Recipe Archive // Kitchen Stage: Modern Manadonese with Petty Elliott


Since Ubud Food Festival first launched in 2015, we’ve had countless of chefs and culinary figures joining us on our cooking demo stages, Kitchen Stage and Teater Kuliner. To refresh your memory on the fun and endearing Festival experience, we would like to share some of the best recipes from those stages that you can try at home.

Lets take a trip down memory lane, all the way to UFF17 with Petty Elliott. Food writer and self-taught chef, Petty Elliott proved her talent for transforming traditional Indonesian dishes into modern masterpieces by returning to her Manadonese roots at this Kitchen Stage session. With a tantalizing creation of Manadonese Risotto, see and taste for yourself why Petty is hailed as a culinary hero.

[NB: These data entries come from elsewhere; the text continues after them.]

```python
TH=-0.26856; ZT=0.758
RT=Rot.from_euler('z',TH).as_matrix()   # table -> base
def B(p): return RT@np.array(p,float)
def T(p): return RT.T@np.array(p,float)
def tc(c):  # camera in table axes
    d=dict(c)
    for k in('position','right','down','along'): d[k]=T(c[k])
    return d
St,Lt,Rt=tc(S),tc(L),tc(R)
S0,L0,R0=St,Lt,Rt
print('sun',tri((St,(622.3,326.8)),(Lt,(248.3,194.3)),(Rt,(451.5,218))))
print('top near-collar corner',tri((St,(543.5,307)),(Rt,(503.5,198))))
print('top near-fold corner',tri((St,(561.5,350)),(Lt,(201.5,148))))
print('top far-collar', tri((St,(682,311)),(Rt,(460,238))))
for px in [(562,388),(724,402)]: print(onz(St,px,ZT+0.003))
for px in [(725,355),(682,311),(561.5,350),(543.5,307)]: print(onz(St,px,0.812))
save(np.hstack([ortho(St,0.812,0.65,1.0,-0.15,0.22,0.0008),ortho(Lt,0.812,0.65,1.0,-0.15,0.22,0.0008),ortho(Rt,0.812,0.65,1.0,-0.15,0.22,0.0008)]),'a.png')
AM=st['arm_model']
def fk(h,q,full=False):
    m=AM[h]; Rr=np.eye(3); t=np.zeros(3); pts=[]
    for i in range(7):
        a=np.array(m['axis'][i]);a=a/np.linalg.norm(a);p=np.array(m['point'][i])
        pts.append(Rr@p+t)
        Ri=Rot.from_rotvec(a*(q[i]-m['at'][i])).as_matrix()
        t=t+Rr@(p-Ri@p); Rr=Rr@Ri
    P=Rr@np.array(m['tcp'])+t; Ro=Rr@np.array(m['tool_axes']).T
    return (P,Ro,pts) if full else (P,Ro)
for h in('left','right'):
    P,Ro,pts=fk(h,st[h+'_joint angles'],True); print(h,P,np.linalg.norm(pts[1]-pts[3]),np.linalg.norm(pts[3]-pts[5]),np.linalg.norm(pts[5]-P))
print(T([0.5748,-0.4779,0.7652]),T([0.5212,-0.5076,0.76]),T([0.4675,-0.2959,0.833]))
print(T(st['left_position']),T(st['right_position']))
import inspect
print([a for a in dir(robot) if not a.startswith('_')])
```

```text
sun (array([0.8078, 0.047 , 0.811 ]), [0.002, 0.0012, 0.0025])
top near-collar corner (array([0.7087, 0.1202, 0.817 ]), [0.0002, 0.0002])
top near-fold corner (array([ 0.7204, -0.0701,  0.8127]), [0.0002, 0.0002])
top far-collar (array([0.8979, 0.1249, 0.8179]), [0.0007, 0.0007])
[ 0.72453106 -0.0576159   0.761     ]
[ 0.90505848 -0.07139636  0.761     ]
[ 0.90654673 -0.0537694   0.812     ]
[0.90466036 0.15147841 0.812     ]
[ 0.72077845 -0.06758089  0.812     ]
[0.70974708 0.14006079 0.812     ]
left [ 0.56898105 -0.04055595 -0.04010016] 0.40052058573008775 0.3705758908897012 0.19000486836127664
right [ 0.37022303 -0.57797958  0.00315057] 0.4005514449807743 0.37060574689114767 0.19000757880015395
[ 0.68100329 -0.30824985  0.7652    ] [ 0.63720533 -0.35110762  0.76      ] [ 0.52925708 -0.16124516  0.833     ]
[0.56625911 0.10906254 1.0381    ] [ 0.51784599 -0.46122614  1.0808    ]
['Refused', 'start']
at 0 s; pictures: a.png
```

Manadonese Risotto (Tinutuan, Bubur Manado)

Ingredients:
300 gr round grain white rice, preferably risotto rice
200 gr pumpkin, peeled, deseeded and fiber removed (Cut into large chunks)
200 gr sweet potatoes, peeled and cut into large chunks
2 fresh cobs of corn, kernels sliced off the cob or 200 gr canned sweet corn
200 gr water spinach or regular spinach
1 litre hot water
2 stalks lemon grass, crushed
A handful of basil or kemangi
4 garlic cloves, crushed
10 shallots, thinly sliced
4 tbsp cooking oil
Salt and pepper to taste

Methods:
1. Pre-heat the oven to 180°C
2. Place pumpkin and sweet potatoes in an ovenproof dish. Season with salt, black pepper and 2 tablespoons of oil. Cook until soft and set aside.
3. Heat oil in a large frying pan. Add shallots and garlic, sauté for 3 minutes.
4. Add rice, turn off the heat and stir until the rice is totally coated.
5. Turn the heat back on, add lemon grass and 3 ladlefuls of hot water (or just enough to cover the rice). Simmer, and stir until the rice has absorbed nearly all the liquid. Continue to add stock, while the existing stock is absorbed. After about 17 minutes the rice is nearly cooked.
6. Add the cooked pumpkin, sweet potatoes and corn. Mix well and cook for 5 minutes. Add more stock if necessary, make sure the rice has creamy consistency.
7. Add spinach and basil or kemangi, cook for 2 minutes.
8. Season with salt and black pepper and serve while it’s warm.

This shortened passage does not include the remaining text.